Importing and Exporting JSON Data in Business Central

Guidelines for Partners

JSON in Business Central is one of the most commonly used approaches for integrations, REST APIs, imports, exports, and data migrations. Understanding how JsonObject, JsonArray, JsonToken, and JsonValue work in AL helps developers build reliable and reusable data exchange solutions across modern Business Central environments.

1. What are JSONs and Why It Matters in Business Central

JSON (JavaScript Object Notation) is the standard format for data exchange in modern business systems. It is simple, lightweight, and requires no special software to work with, making it the preferred format for integrations, simple data migrations, and system-to-system communication. 

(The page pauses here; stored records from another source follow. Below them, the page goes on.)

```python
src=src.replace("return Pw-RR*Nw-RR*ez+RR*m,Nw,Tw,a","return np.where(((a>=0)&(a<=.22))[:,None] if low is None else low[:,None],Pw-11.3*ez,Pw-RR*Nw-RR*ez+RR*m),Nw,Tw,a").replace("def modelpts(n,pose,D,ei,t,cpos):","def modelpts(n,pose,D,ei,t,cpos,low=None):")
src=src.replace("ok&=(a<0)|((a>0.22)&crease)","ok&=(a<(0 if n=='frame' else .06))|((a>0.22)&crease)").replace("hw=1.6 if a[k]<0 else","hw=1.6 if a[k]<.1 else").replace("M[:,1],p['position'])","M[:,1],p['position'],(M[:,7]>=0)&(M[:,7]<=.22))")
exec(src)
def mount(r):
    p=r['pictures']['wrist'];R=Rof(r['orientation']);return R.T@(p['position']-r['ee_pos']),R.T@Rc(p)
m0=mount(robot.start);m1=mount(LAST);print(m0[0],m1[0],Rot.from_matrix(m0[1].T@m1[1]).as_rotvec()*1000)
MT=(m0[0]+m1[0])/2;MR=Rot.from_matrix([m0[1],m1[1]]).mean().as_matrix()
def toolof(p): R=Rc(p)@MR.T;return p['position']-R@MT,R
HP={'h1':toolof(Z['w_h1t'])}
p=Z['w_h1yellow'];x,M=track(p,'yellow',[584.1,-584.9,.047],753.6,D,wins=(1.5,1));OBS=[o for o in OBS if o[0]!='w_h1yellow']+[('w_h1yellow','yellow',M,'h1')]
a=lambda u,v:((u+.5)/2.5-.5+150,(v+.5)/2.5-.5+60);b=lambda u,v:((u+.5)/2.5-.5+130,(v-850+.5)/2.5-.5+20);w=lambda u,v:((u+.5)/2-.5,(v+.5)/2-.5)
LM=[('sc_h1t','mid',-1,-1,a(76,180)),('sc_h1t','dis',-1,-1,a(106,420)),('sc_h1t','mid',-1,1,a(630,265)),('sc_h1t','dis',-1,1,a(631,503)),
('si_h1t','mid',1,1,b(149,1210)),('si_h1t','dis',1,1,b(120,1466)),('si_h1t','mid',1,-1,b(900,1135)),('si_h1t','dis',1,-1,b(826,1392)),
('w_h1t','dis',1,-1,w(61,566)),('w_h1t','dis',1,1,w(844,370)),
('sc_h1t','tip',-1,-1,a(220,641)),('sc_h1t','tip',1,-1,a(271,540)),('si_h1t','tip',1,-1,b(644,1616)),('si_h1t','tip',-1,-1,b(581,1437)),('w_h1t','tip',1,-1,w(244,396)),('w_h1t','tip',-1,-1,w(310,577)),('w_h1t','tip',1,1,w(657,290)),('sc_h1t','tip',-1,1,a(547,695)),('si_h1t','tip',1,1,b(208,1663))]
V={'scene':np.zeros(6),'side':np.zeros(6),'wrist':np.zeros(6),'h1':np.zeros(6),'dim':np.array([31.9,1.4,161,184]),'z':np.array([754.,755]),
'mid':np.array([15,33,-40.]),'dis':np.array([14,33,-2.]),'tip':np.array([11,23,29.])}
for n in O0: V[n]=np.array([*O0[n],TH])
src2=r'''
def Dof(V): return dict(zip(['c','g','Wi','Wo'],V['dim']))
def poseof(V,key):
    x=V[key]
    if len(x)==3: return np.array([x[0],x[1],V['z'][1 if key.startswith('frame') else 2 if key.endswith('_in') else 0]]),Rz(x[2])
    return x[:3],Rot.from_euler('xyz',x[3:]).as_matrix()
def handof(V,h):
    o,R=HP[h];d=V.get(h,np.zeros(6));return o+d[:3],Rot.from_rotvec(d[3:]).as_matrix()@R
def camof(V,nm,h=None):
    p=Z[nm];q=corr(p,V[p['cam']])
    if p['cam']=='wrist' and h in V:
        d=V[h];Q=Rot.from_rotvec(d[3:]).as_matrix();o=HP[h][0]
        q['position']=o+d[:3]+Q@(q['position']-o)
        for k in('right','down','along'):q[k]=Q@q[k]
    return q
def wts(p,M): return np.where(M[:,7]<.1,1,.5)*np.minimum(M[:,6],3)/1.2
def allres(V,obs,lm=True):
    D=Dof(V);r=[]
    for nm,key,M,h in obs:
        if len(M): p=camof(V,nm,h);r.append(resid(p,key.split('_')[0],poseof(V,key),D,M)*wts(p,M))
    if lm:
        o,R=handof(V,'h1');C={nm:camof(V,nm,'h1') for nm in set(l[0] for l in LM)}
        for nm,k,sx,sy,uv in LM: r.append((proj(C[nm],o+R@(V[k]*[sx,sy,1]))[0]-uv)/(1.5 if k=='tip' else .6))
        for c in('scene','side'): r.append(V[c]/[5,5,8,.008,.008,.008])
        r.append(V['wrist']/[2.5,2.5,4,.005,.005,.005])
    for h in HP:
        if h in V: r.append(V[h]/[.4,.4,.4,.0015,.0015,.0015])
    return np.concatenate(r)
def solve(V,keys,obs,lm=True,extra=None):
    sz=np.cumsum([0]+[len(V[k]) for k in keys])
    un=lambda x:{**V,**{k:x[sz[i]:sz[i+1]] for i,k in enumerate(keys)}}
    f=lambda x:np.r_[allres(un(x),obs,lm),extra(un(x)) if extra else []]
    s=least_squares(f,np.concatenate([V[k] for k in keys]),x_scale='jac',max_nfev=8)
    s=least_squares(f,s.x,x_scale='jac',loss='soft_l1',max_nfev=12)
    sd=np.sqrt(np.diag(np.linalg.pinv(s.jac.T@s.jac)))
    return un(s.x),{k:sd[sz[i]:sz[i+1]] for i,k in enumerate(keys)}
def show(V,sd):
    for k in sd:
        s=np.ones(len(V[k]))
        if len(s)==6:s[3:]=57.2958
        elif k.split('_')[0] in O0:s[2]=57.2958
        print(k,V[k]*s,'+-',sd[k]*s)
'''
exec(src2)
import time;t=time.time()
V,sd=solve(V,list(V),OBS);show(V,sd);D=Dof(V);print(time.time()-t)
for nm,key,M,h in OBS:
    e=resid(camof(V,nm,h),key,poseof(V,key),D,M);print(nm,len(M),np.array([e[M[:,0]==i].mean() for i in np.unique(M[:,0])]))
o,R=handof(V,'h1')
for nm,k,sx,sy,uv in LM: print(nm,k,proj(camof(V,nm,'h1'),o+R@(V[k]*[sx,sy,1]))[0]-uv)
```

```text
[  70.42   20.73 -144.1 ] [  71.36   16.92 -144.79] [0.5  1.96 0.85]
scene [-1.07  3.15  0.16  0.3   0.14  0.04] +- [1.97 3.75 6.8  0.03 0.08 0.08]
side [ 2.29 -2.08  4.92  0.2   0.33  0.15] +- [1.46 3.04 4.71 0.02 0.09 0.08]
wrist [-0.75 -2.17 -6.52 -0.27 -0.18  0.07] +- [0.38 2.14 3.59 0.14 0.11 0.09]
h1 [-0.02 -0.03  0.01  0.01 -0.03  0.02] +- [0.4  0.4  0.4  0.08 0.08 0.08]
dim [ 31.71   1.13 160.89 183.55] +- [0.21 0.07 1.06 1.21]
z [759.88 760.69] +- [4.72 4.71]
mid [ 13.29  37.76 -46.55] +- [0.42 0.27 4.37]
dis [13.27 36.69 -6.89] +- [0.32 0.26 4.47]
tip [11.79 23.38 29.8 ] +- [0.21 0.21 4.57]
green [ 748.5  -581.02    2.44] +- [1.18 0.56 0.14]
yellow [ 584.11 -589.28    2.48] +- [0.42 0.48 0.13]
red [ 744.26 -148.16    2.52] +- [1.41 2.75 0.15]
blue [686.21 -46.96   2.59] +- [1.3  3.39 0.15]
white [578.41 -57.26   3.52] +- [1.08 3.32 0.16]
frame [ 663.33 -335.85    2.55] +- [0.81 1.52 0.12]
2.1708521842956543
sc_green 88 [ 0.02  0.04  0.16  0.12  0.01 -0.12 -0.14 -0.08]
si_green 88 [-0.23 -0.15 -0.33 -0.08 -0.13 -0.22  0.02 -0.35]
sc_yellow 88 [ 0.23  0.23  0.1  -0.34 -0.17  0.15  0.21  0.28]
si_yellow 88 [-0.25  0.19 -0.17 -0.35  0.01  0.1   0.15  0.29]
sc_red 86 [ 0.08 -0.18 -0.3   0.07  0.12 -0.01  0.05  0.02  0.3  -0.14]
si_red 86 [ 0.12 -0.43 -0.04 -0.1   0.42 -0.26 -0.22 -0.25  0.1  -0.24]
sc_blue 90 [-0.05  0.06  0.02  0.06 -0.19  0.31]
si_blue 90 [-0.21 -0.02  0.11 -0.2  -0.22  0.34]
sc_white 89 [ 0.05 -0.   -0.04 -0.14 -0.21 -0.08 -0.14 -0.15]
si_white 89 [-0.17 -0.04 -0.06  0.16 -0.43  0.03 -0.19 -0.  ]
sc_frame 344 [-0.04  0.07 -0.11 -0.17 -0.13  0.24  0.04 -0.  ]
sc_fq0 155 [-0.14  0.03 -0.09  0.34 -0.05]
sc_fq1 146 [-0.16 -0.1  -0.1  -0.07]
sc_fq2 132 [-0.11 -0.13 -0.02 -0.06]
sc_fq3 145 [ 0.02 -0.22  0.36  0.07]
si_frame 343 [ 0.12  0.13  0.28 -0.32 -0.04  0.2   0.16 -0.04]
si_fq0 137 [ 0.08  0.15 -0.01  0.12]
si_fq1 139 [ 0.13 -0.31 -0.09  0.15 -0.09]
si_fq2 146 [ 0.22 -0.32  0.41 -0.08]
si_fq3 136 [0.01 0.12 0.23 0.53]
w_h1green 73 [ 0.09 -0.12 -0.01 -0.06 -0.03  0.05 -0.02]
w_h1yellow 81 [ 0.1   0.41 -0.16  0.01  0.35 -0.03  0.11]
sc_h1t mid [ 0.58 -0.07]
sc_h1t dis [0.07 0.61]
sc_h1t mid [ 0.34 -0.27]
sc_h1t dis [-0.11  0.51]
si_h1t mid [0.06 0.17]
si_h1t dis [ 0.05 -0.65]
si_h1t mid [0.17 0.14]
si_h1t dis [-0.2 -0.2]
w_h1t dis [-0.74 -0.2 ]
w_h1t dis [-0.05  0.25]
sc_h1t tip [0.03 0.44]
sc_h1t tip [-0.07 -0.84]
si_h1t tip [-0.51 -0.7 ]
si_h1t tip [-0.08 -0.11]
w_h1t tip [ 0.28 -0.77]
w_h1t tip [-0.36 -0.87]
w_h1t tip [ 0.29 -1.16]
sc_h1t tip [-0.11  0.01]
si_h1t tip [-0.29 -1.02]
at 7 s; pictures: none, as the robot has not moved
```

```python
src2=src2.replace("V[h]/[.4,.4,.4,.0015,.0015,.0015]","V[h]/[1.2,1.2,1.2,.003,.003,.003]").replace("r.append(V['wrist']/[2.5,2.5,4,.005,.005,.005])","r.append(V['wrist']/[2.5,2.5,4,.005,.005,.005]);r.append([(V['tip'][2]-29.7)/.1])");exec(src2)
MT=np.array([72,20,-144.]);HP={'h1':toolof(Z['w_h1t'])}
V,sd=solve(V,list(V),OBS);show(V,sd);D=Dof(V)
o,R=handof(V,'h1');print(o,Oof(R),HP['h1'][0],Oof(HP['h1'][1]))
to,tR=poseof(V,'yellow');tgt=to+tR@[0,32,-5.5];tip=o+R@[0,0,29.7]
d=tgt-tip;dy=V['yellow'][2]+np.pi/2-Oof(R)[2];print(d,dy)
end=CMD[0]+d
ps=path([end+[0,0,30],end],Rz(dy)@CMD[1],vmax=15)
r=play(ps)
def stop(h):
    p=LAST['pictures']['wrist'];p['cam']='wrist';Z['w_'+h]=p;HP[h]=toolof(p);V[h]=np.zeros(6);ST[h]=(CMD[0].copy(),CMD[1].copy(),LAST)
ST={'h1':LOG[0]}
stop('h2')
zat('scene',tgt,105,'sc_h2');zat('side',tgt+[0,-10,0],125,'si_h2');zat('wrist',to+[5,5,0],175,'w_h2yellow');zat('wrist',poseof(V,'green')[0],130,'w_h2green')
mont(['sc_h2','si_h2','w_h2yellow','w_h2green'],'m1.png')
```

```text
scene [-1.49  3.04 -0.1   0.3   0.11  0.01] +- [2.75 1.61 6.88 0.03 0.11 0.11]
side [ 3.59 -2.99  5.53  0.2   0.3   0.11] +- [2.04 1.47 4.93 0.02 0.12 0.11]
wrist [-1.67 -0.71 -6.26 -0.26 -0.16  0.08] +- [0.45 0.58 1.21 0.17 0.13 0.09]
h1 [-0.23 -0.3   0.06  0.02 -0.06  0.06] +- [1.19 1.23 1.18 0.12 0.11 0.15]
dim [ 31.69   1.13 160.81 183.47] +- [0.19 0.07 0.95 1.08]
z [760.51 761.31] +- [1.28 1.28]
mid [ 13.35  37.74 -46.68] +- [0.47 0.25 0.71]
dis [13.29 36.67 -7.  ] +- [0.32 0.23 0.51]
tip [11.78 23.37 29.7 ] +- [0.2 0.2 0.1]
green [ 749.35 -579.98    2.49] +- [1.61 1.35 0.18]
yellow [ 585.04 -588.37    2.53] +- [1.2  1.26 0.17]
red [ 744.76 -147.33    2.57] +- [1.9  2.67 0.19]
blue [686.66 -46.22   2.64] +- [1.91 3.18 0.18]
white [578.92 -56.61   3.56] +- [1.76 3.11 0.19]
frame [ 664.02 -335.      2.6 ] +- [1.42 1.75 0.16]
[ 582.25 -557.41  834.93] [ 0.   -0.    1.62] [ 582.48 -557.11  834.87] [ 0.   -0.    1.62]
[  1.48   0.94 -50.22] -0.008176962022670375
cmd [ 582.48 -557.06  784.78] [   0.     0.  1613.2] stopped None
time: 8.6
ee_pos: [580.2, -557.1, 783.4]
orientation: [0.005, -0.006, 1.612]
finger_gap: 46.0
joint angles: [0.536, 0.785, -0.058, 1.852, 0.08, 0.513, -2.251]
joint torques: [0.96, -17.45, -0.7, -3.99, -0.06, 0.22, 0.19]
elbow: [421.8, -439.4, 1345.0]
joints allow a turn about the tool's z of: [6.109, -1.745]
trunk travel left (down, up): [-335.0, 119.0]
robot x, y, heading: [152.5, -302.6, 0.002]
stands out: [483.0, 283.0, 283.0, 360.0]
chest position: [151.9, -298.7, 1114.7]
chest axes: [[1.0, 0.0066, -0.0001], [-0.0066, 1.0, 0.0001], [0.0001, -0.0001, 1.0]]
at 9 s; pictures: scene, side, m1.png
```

1.1. When to Use JSONs in Business Central

Any time you need to move structured data between Business Central and another system, JSON is likely involved. Understanding how to read, create, and work with JSON makes you more competent for simple data exchange tasks. Some scenarios where JSON is useful and practical in Business Central: 

  • Data imports from external sources. Customer data, product information, or transaction details in a file, when gotten from external sources, is often in JSON format. 
  • Data exports to third-party systems. When sending Business Central data to logistics companies, payment processors, or analytics tools, JSON is the format those platforms expect. Anywhere, where the structured data needs to leave Business Central cleanly: Power Automate workflows, exports to Excel or Power BI, and other custom applications. 
  • REST API integrations. When connecting Business Central to cloud services, payment gateways, or other modern APIs, the system sends and receives JSON-formatted requests and responses. 
  • Data migrations. When upgrading Business Central versions or consolidating multiple instances, JSON files can be used to transfer data between systems. However, if the record count, which needs to be moved, is above one thousand – it is recommended to use another way to migrate, because JSONs take a lot of time. 

 

1.2. Understanding JSON Data Types in AL

When you work with JSON in Business Central, you will encounter four main data types in the AL language. These types represent different structures within JSON and understanding them makes it much easier to read, create, and manipulate the data. 

  • JsonObject 

A JsonObject represents a collection of labeled data – what you might think of as a single record. Each piece of information has a name (field) and a value. If you imagine a customer record with a name, city, and payment status, that would be a JsonObject.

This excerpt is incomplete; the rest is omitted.